Ray Agnew

Detroit Lions
- Title: Assistant general manager

Personal information
- Born: December 9, 1967 (age 58) Winston-Salem, North Carolina, U.S.
- Listed height: 6 ft 3 in (1.91 m)
- Listed weight: 285 lb (129 kg)

Career information
- Position: Defensive tackle (No. 92, 93, 99)
- High school: Carver (Winston-Salem)
- College: NC State
- NFL draft: 1990: 1st round, 10th overall pick

Career history

Playing
- New England Patriots (1990–1994); New York Giants (1995–1996); Carolina Panthers (1997)*; New York Giants (1997); St. Louis Rams (1998–2000);
- * Offseason and/or practice squad member only

Operations
- Los Angeles Rams (2017–2020) Director of pro personnel; Detroit Lions (2021–present) Assistant general manager;

Awards and highlights
- Super Bowl champion (XXXIV); PFWA All-Rookie Team (1990); Third-team All-American (1989); 2× First-team All-ACC (1988, 1989); ACC Rookie of the Year (1986);

Career NFL statistics
- Tackles: 451
- Sacks: 22.5
- Interceptions: 2
- Stats at Pro Football Reference

= Ray Agnew =

American football player and executive (born 1967)

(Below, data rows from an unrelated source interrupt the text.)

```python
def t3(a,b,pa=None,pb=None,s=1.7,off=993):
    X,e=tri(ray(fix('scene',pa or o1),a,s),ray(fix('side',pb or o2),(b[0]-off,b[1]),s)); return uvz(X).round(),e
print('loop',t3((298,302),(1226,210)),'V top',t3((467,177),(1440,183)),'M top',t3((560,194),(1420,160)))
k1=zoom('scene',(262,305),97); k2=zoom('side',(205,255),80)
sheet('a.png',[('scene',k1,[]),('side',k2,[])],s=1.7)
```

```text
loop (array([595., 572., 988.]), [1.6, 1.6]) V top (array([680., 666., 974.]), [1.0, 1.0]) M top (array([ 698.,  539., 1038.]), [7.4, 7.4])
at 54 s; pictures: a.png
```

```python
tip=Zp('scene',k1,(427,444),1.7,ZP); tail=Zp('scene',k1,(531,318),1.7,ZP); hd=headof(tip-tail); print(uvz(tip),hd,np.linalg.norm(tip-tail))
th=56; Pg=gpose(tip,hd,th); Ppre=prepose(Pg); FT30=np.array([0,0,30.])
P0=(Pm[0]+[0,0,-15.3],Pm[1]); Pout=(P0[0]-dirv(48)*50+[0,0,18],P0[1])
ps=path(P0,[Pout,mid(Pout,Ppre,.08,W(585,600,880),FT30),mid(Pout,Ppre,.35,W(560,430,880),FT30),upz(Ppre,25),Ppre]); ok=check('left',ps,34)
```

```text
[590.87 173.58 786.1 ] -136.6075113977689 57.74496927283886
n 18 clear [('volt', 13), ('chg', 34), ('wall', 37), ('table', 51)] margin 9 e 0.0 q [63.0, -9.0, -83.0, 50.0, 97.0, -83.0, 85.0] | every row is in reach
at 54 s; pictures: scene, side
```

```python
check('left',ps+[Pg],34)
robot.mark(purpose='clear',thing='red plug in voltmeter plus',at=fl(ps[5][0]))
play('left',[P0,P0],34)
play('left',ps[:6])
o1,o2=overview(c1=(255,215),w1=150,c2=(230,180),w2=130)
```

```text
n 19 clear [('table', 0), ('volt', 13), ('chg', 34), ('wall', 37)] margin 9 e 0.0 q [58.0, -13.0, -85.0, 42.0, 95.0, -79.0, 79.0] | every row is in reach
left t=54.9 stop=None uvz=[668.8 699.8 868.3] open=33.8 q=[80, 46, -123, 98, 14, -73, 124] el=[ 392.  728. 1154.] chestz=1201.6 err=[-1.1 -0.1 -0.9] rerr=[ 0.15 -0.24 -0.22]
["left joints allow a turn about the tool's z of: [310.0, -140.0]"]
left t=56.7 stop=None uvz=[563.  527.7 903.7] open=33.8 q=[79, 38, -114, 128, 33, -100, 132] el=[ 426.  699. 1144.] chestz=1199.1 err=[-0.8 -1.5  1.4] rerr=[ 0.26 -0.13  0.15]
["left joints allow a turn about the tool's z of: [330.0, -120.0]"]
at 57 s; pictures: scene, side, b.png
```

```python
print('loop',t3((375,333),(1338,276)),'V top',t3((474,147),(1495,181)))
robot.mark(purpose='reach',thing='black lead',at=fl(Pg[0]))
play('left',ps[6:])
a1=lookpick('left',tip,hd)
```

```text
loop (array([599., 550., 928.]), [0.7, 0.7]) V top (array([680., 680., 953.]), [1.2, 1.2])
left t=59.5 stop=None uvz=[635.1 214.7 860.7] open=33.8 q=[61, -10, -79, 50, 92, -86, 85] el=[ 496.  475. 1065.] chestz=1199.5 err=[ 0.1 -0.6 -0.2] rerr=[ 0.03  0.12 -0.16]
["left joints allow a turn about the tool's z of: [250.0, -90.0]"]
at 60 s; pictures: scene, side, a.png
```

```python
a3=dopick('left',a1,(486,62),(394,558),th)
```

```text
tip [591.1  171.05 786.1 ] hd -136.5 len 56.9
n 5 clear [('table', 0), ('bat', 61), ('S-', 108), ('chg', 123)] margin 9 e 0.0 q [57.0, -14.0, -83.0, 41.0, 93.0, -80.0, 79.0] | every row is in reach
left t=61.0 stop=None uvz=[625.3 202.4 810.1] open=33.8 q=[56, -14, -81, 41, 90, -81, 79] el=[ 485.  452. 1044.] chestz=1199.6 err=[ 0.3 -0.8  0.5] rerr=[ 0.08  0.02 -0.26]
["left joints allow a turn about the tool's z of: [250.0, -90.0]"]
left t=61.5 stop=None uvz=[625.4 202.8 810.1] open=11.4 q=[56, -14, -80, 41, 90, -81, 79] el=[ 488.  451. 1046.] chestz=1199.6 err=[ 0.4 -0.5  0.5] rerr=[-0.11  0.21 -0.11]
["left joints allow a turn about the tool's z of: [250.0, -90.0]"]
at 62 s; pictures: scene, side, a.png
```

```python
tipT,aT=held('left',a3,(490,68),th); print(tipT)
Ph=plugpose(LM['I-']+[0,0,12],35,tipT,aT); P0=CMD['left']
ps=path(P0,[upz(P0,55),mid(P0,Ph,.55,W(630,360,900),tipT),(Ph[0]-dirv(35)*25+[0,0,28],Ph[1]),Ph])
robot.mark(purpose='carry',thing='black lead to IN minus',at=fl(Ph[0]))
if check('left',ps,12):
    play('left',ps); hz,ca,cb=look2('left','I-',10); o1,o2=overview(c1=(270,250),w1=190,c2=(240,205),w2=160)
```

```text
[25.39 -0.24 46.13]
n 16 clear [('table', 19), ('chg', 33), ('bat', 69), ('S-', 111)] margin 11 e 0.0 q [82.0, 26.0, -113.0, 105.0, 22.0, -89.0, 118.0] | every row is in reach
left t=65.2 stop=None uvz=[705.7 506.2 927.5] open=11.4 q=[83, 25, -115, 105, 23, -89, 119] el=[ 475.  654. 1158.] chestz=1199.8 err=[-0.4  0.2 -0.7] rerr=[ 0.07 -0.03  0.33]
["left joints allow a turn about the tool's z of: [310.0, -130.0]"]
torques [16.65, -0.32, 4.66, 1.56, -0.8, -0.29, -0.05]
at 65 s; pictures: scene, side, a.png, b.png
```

Ray Mitchell Agnew Jr. (born December 9, 1967) is an American professional football executive and former player who is the assistant general manager for the Detroit Lions of the National Football League (NFL). He served as the director of pro personnel with the Los Angeles Rams from 2017 to 2020.

Agnew played college football as a defensive tackle for the NC State Wolfpack and was selected 10th overall by the New England Patriots in 1990 NFL draft. He played 11 seasons in the NFL for the Patriots, New York Giants, and St. Louis Rams.

==Early life and college==
Agnew was born in Winston-Salem, North Carolina where he attended and played football for Carver High School. During his senior year, he was voted the defensive most valuable player after recording 70 tackles and 10 sacks in only seven games. Agnew then played college football and majored in history at North Carolina State University.

==NFL career==

He was drafted by the New England Patriots with the tenth pick of the first round of the 1990 NFL draft. Agnew played for the Patriots for five years before going to the New York Giants. After spending three years with the Giants he went to the St. Louis Rams where he played for three years. Agnew retired after the 2000 season.

Pre-draft measurables
| Height | Weight | Arm length | Hand span | Bench press |
| 6 ft 3 in (1.91 m) | 281 lb (127 kg) | 31+5⁄8 in (0.80 m) | 10+5⁄8 in (0.27 m) | 21 reps |
All values from NFL Combine

==Executive career==
In 2017, Agnew was promoted to director of pro personnel for the Los Angeles Rams.

On January 27, 2021, Agnew was named the assistant general manager of the Detroit Lions.

==Personal life==
Three of Agnew's sons are active in the game of football. Ray Agnew III is a pro scout for the New York Jets and is a former fullback in the National Football League. Agnew's son, Malcolm, is the current running backs coach at Sacramento State, and Keenan is a defensive tackle at Southern Illinois.